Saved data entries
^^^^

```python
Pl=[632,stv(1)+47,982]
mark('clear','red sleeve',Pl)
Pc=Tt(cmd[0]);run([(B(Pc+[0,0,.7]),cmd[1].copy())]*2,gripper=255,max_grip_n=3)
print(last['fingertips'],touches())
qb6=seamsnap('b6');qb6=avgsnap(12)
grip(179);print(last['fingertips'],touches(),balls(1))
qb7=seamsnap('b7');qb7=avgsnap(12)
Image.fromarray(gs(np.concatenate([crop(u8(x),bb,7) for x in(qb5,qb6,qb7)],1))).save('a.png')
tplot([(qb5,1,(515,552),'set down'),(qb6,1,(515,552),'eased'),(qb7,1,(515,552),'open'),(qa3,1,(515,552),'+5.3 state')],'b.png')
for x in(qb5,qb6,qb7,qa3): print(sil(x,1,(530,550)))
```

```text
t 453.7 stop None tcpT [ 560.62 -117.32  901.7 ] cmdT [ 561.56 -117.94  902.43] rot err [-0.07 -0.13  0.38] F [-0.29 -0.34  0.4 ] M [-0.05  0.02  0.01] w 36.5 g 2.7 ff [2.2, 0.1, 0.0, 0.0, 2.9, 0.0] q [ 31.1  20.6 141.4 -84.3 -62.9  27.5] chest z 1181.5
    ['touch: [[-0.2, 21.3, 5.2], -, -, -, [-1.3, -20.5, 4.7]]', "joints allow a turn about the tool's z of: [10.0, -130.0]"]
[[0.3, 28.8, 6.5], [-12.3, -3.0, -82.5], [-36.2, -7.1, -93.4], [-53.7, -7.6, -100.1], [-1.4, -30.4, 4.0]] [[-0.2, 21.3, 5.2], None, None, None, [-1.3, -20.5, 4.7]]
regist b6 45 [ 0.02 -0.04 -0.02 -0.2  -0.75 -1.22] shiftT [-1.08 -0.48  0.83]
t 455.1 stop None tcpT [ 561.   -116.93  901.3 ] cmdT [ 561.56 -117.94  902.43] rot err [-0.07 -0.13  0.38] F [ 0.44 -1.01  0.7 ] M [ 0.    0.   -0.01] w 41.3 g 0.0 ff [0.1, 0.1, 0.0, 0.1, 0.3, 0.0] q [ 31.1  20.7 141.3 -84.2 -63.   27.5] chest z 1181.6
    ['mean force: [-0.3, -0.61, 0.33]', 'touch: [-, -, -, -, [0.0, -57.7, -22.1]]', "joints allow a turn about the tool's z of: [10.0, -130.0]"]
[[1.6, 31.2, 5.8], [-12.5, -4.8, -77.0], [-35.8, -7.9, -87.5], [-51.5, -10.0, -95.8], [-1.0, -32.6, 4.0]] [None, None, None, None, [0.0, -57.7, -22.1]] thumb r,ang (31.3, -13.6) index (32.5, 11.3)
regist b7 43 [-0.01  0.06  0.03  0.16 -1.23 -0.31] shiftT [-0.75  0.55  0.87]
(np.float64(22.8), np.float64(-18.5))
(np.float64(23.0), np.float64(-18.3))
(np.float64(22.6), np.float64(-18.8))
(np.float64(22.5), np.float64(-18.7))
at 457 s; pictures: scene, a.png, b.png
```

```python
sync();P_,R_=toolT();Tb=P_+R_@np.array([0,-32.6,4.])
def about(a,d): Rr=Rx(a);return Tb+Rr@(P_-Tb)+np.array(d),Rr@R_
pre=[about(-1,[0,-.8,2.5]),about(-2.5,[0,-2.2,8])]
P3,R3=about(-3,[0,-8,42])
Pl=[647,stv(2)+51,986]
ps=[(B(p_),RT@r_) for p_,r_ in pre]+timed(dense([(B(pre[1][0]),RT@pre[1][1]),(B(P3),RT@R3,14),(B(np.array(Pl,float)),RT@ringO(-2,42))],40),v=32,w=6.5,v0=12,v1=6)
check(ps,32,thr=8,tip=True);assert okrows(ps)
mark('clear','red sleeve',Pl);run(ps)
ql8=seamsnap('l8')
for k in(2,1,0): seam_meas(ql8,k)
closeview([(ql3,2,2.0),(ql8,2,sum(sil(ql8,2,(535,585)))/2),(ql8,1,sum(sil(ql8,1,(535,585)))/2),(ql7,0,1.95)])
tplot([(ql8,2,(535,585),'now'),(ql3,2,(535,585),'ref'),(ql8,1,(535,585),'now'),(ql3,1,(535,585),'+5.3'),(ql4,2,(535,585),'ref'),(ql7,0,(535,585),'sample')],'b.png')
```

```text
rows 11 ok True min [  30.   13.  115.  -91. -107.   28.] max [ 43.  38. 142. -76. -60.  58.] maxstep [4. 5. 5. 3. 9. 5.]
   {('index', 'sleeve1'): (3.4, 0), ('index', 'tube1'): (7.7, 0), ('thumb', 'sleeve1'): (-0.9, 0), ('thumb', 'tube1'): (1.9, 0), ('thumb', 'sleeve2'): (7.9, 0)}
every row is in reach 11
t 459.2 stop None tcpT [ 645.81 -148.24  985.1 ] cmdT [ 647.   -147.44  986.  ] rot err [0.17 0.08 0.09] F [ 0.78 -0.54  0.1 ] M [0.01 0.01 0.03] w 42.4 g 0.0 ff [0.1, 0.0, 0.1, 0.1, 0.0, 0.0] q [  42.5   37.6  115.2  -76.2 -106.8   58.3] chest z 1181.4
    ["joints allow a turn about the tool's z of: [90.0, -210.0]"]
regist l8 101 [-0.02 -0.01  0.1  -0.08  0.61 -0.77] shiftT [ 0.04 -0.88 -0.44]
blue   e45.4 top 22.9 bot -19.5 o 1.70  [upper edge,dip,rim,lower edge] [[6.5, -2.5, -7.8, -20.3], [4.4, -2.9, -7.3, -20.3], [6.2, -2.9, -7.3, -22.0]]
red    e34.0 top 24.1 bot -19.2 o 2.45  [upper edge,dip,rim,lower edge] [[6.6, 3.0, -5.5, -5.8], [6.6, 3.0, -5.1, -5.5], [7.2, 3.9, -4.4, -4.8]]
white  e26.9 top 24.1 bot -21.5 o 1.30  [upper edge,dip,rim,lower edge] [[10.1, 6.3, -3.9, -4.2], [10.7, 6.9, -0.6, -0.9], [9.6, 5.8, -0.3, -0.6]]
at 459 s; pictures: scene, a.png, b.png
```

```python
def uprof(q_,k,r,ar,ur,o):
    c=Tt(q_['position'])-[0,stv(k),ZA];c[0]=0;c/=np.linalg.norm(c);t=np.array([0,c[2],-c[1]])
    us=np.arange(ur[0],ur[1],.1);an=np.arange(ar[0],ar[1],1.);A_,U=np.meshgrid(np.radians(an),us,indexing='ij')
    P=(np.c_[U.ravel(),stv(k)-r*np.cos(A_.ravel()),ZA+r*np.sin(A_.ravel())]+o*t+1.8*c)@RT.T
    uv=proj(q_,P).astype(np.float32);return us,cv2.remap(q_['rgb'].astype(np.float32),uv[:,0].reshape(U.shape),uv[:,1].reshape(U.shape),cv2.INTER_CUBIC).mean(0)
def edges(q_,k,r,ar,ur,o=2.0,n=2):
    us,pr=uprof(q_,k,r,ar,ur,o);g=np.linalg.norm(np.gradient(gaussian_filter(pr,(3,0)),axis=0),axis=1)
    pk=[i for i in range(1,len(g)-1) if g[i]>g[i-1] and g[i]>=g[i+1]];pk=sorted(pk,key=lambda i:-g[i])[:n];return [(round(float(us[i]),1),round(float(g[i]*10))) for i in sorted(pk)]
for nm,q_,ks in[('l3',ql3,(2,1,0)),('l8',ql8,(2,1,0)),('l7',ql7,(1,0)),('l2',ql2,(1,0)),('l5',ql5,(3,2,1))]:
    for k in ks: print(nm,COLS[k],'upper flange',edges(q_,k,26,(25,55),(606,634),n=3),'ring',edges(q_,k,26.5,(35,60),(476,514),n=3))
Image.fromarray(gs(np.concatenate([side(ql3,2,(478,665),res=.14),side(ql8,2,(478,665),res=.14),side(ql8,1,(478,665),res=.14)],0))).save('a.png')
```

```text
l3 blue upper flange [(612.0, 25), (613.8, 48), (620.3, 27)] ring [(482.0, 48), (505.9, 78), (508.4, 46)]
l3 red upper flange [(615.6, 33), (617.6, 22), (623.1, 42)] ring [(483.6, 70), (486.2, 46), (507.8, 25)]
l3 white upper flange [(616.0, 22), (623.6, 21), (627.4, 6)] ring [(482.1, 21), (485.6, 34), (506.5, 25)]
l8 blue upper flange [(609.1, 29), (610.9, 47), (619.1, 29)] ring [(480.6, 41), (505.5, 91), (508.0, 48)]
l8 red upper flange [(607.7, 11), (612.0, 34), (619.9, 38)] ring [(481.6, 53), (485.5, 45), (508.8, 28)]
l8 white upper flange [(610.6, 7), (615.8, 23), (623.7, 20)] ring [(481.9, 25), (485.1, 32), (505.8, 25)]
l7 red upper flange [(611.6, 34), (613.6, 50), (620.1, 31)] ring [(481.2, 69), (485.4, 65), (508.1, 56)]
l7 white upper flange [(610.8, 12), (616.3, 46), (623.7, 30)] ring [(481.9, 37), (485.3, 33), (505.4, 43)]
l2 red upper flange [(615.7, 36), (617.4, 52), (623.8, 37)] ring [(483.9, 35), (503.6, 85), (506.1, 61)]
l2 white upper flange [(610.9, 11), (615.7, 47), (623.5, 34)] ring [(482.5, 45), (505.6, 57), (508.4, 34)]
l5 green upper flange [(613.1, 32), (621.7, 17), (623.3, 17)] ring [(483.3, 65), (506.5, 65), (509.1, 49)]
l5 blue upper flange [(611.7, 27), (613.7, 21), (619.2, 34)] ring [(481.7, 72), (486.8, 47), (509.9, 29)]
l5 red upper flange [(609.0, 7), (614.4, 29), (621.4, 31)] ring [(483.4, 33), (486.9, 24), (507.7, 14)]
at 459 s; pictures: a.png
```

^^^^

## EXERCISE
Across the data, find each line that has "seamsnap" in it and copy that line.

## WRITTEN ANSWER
qb6=seamsnap('b6');qb6=avgsnap(12)
qb7=seamsnap('b7');qb7=avgsnap(12)
ql8=seamsnap('l8')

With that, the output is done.